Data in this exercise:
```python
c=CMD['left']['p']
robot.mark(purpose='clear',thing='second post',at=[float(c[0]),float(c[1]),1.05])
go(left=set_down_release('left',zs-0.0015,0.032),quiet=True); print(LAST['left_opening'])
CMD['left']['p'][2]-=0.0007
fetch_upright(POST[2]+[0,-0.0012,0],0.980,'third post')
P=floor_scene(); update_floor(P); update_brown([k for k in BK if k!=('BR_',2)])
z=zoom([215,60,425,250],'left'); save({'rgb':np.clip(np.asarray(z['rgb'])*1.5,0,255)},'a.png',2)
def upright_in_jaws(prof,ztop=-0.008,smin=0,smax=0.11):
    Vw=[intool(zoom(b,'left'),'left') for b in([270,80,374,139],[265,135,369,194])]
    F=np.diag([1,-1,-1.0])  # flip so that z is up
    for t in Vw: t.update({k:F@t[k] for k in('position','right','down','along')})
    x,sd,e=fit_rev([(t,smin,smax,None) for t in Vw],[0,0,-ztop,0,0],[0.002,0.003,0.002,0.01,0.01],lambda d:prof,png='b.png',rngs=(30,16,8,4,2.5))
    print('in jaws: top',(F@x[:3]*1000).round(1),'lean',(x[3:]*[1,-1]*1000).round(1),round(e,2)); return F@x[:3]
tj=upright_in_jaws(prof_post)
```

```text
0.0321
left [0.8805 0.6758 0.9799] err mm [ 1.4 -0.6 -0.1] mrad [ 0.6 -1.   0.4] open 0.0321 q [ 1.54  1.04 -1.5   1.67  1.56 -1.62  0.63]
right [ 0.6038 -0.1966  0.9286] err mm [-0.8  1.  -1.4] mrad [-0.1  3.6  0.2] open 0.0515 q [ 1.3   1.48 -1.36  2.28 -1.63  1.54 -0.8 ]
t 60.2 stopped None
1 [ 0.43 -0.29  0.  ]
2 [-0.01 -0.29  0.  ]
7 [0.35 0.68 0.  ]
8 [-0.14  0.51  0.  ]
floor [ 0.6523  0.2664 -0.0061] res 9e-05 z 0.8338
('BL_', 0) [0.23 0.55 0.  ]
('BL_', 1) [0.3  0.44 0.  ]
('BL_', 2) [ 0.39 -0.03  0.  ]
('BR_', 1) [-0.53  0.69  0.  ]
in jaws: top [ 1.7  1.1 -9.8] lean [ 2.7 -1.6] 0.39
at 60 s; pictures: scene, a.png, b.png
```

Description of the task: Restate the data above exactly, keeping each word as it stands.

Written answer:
```python
c=CMD['left']['p']
robot.mark(purpose='clear',thing='second post',at=[float(c[0]),float(c[1]),1.05])
go(left=set_down_release('left',zs-0.0015,0.032),quiet=True); print(LAST['left_opening'])
CMD['left']['p'][2]-=0.0007
fetch_upright(POST[2]+[0,-0.0012,0],0.980,'third post')
P=floor_scene(); update_floor(P); update_brown([k for k in BK if k!=('BR_',2)])
z=zoom([215,60,425,250],'left'); save({'rgb':np.clip(np.asarray(z['rgb'])*1.5,0,255)},'a.png',2)
def upright_in_jaws(prof,ztop=-0.008,smin=0,smax=0.11):
    Vw=[intool(zoom(b,'left'),'left') for b in([270,80,374,139],[265,135,369,194])]
    F=np.diag([1,-1,-1.0])  # flip so that z is up
    for t in Vw: t.update({k:F@t[k] for k in('position','right','down','along')})
    x,sd,e=fit_rev([(t,smin,smax,None) for t in Vw],[0,0,-ztop,0,0],[0.002,0.003,0.002,0.01,0.01],lambda d:prof,png='b.png',rngs=(30,16,8,4,2.5))
    print('in jaws: top',(F@x[:3]*1000).round(1),'lean',(x[3:]*[1,-1]*1000).round(1),round(e,2)); return F@x[:3]
tj=upright_in_jaws(prof_post)
```

```text
0.0321
left [0.8805 0.6758 0.9799] err mm [ 1.4 -0.6 -0.1] mrad [ 0.6 -1.   0.4] open 0.0321 q [ 1.54  1.04 -1.5   1.67  1.56 -1.62  0.63]
right [ 0.6038 -0.1966  0.9286] err mm [-0.8  1.  -1.4] mrad [-0.1  3.6  0.2] open 0.0515 q [ 1.3   1.48 -1.36  2.28 -1.63  1.54 -0.8 ]
t 60.2 stopped None
1 [ 0.43 -0.29  0.  ]
2 [-0.01 -0.29  0.  ]
7 [0.35 0.68 0.  ]
8 [-0.14  0.51  0.  ]
floor [ 0.6523  0.2664 -0.0061] res 9e-05 z 0.8338
('BL_', 0) [0.23 0.55 0.  ]
('BL_', 1) [0.3  0.44 0.  ]
('BL_', 2) [ 0.39 -0.03  0.  ]
('BR_', 1) [-0.53  0.69  0.  ]
in jaws: top [ 1.7  1.1 -9.8] lean [ 2.7 -1.6] 0.39
at 60 s; pictures: scene, a.png, b.png
```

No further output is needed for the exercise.